Online data analysis (Sorting) is possible by workstations which spy on the data network. Any number of workstations can concurrently work in this way running codes supplied either as a part of the system or by the user.
All data processing and standard data analysis programs can be controlled by the same GUI as used for hardware control.
Particular attention will be given at all stages to the provision of diagnostic tools (both for hardware and software) using as far as possible graphical presentation of the information in a way meaningful to non specialists. The aim will be to both detect as quickly as possible errors in the system and to help mimimise the time to fix them.

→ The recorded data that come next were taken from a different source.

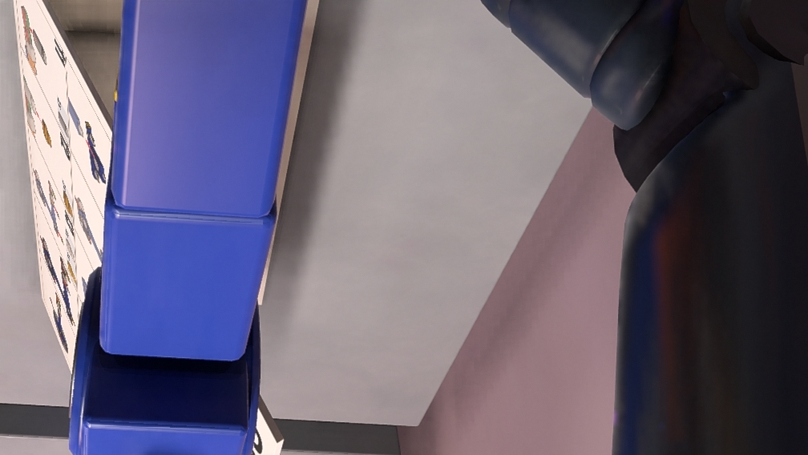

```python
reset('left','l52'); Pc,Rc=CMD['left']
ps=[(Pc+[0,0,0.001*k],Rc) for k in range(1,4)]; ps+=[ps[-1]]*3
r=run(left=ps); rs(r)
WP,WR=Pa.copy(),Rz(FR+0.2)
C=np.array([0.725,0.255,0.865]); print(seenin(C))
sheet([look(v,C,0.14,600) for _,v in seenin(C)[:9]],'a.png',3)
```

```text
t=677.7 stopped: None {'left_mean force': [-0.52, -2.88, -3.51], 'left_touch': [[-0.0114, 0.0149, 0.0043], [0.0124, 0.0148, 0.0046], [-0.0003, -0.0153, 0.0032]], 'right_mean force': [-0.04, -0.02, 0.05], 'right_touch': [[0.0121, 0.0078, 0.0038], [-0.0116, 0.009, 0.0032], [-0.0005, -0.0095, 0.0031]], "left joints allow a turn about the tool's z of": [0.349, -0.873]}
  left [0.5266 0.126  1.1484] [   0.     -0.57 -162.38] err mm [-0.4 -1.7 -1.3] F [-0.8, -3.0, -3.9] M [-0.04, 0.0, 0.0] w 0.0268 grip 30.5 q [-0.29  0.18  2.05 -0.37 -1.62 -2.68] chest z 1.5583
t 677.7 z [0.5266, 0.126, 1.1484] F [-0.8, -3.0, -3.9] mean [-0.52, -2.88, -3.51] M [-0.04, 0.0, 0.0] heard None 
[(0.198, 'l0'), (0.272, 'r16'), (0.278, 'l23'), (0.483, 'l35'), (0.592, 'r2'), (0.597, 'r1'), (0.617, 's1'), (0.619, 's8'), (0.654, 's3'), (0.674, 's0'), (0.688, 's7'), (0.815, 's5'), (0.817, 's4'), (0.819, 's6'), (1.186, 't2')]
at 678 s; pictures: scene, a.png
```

The actual electronique and data acquisition of the EXOGAM array aim to be renewed in the coming years. This project called EXOGAM2 will equip the array with a state-of-the art digital electronic for germanium array. This project is managed by the GANIL laboratory in an international collaboration in the contexte of SPIRAL2. The project status and documentation can be found at the EXOGAM2 web page.
[4.1] The EXOGAM Electronics System Architecture, I.Lazarus.
[4.2] The GANIL ADC/QDC/TDC VXI module.GIP/ELEC02/97, QDC6414V-53, M.Tripon.
[4.3] VXI backplane readout, EDOC076
[4.4] DT32 readout, EDOC075
[4.5] The EXOGAM Trigger System, I.Lazarus.
[4.6] The EXOGAM Ge detector card, I.Lazarus.
[4.7] The EXOGAM Escape Suppression Shield (BGO) card, I.Lazarus.